While young Colombian men face the draft, highly-trained women are battling a different enemy – the surprise and doubt they inspire as pilots in a nation where women are seen as homemakers rather than law enforcers.  “At one time I was the only Black Hawk pilot in the whole of Latin America,” Erika laughs, talking about an area that encompasses almost 600 million people – half of them women. “I went to the United States for a training course once. There are loads of women pilots there but they were still surprised to see me. Latin American culture is famous for being pretty chauvinist.”

It may be because several of the women have chosen a particularly risky role in their nation’s conflict. As police helicopter pilots they transport Colombia’s elite police commandoes to the frontline and, riskier still, dodge bullets to extract the officers who have been wounded by mines or gunfire or worse, those who have died fighting.

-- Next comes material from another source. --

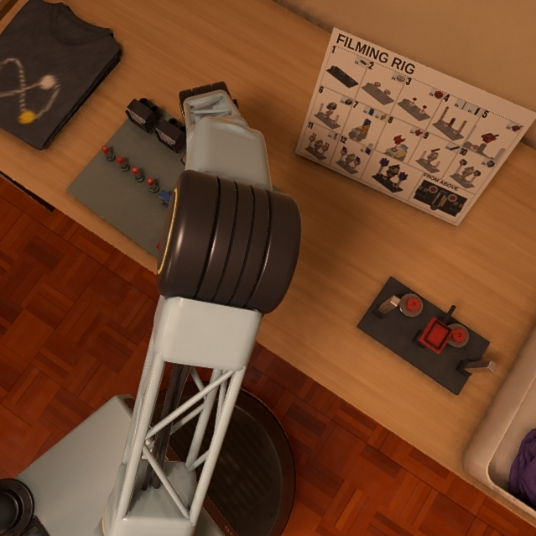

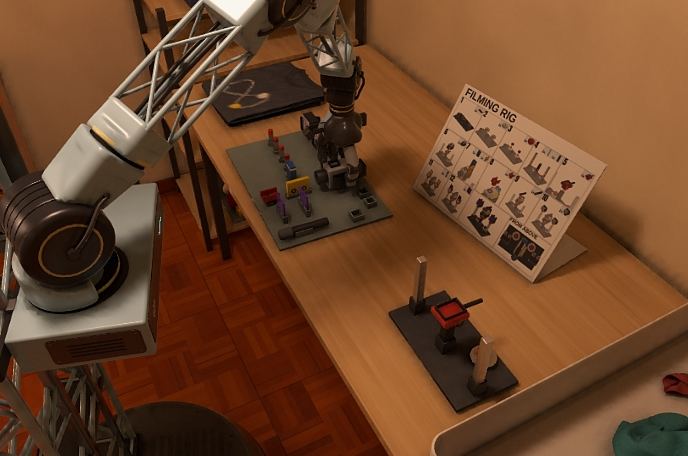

Extracting the bodies of your dead colleagues is a grim task, admits fellow pilot Kelly Garcia, 30, but she says it’s one ‘someone has to do’. “We can’t just leave them there,” she shrugs sadly. “But our work can be very gratifying. My family are the proudest people in the world of my job. My parents tell everyone their daughter is a helicopter pilot even though they don’t know too much about what I do. If they did, they would probably have a heart attack.”

And the women’s work does not stop at supporting the commandoes’ clashes with the guerrilla. They also play a frontline role in the war on drugs – escorting mostly US-funded crop spraying planes as they seek to destroy the cocaine farms. But whilst the peasants who farm those drug crops are generally unarmed and used to switching to other areas of land when their yields are targeted, the wholesalers are not relaxed.

Desperate to protect their laboratories, the guerrillas have been known to stretch wires between trees – snaring the planes in their deathly makeshift web. Because of this, some of the women claim their work in cocaine eradication is even more dangerous than supporting the troops who are making direct assaults on the rebels – particularly when the fields are too well protected to be sprayed from the air and must be eradicated on foot.

“I was taking food to troops in the mountains who were eradicating crops just last week,” says Kelly. “We always ride with two sniffer dogs because the crops are so well protected. When we were returning to the chopper one dog found a mine that blew both dogs up. It was really sad to lose the dogs but thank goodness it wasn’t a cop.”

The women work in 15-day stints, rotating between bases situated in the most dangerous areas of Colombia. While some of those stations have installed facilities for them, others are more basic – with all of the pilots thrown together to sleep and shower in giant metal containers.